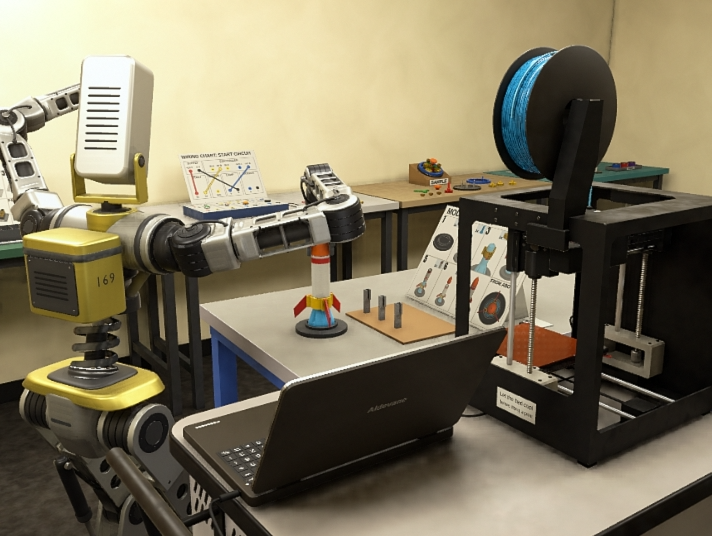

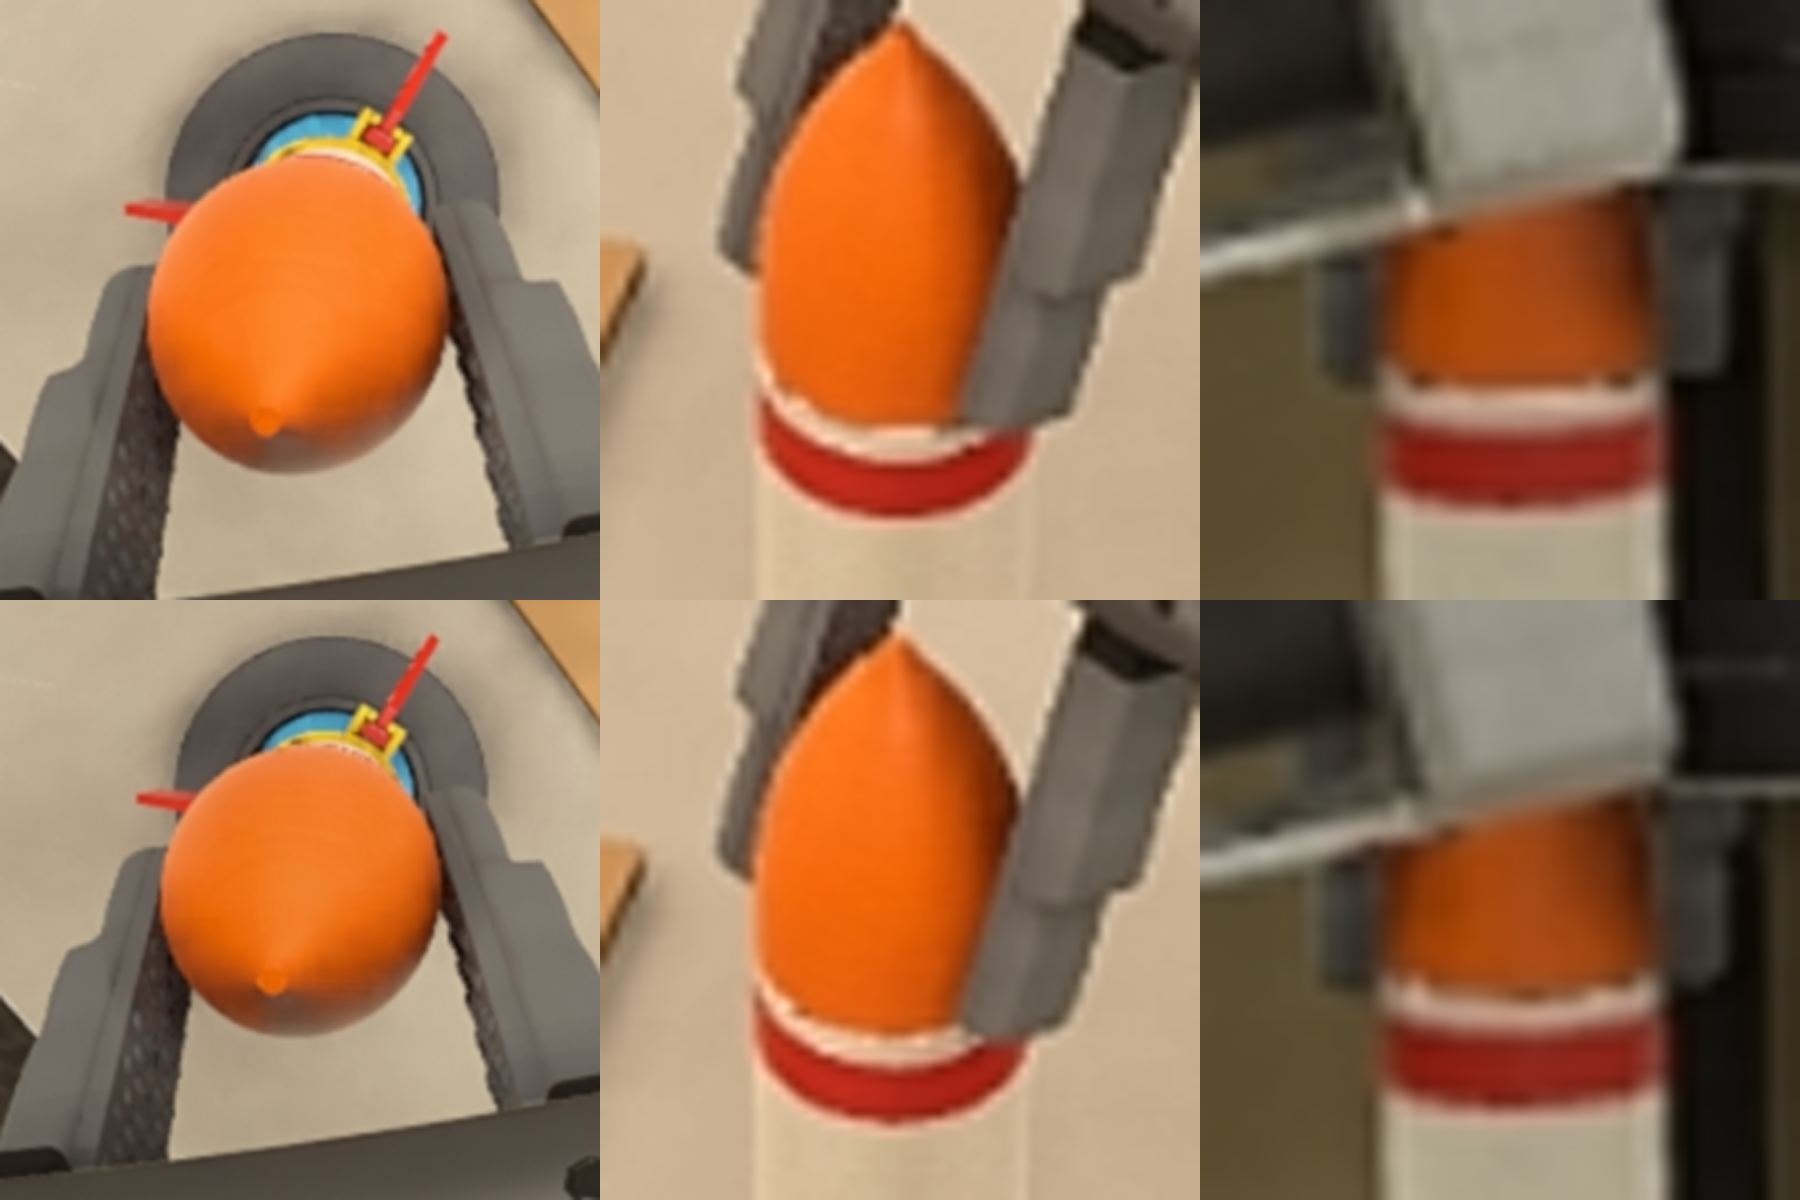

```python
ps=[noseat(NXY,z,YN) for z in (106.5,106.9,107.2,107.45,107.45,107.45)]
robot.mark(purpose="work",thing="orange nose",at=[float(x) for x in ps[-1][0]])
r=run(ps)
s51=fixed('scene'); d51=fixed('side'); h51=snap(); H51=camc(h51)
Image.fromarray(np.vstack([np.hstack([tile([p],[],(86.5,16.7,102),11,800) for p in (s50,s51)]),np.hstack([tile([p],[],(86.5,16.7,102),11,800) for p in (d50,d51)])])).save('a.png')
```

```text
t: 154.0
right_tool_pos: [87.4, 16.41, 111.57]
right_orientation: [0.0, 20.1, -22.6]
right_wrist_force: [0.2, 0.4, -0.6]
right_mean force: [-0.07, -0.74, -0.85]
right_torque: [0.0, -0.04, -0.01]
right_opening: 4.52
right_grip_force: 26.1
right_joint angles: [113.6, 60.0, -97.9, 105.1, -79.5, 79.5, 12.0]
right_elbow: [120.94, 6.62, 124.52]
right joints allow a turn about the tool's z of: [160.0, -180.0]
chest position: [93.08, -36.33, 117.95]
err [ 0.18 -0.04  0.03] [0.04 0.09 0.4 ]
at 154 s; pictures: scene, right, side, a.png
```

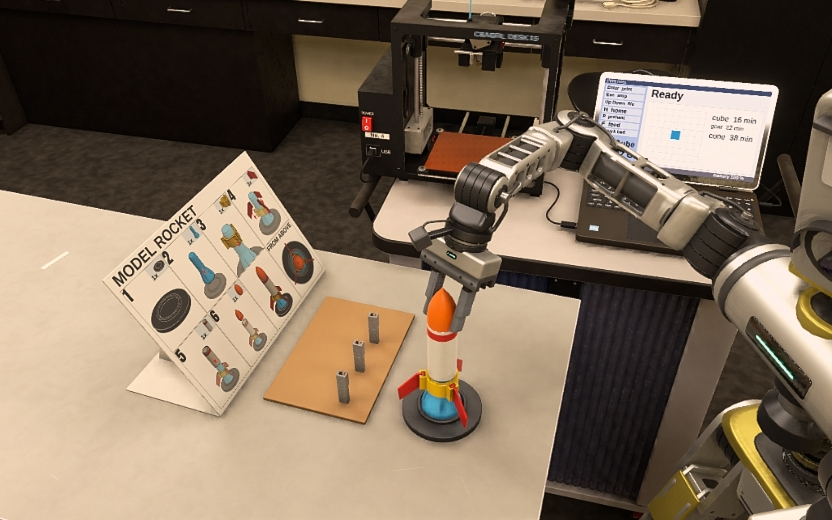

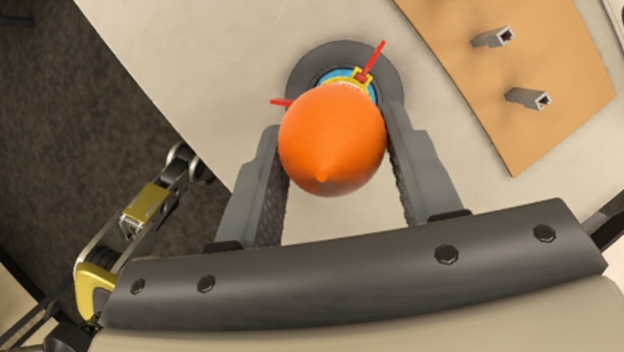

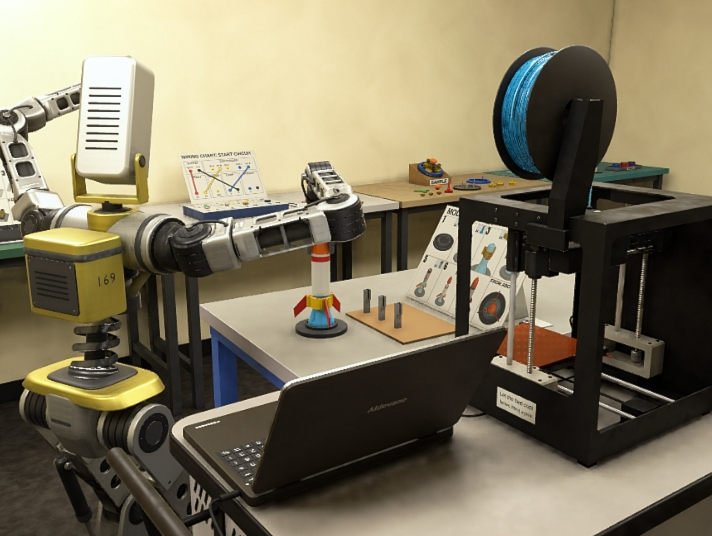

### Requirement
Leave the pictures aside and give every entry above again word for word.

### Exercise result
```python
ps=[noseat(NXY,z,YN) for z in (106.5,106.9,107.2,107.45,107.45,107.45)]
robot.mark(purpose="work",thing="orange nose",at=[float(x) for x in ps[-1][0]])
r=run(ps)
s51=fixed('scene'); d51=fixed('side'); h51=snap(); H51=camc(h51)
Image.fromarray(np.vstack([np.hstack([tile([p],[],(86.5,16.7,102),11,800) for p in (s50,s51)]),np.hstack([tile([p],[],(86.5,16.7,102),11,800) for p in (d50,d51)])])).save('a.png')
```

```text
t: 154.0
right_tool_pos: [87.4, 16.41, 111.57]
right_orientation: [0.0, 20.1, -22.6]
right_wrist_force: [0.2, 0.4, -0.6]
right_mean force: [-0.07, -0.74, -0.85]
right_torque: [0.0, -0.04, -0.01]
right_opening: 4.52
right_grip_force: 26.1
right_joint angles: [113.6, 60.0, -97.9, 105.1, -79.5, 79.5, 12.0]
right_elbow: [120.94, 6.62, 124.52]
right joints allow a turn about the tool's z of: [160.0, -180.0]
chest position: [93.08, -36.33, 117.95]
err [ 0.18 -0.04  0.03] [0.04 0.09 0.4 ]
at 154 s; pictures: scene, right, side, a.png
```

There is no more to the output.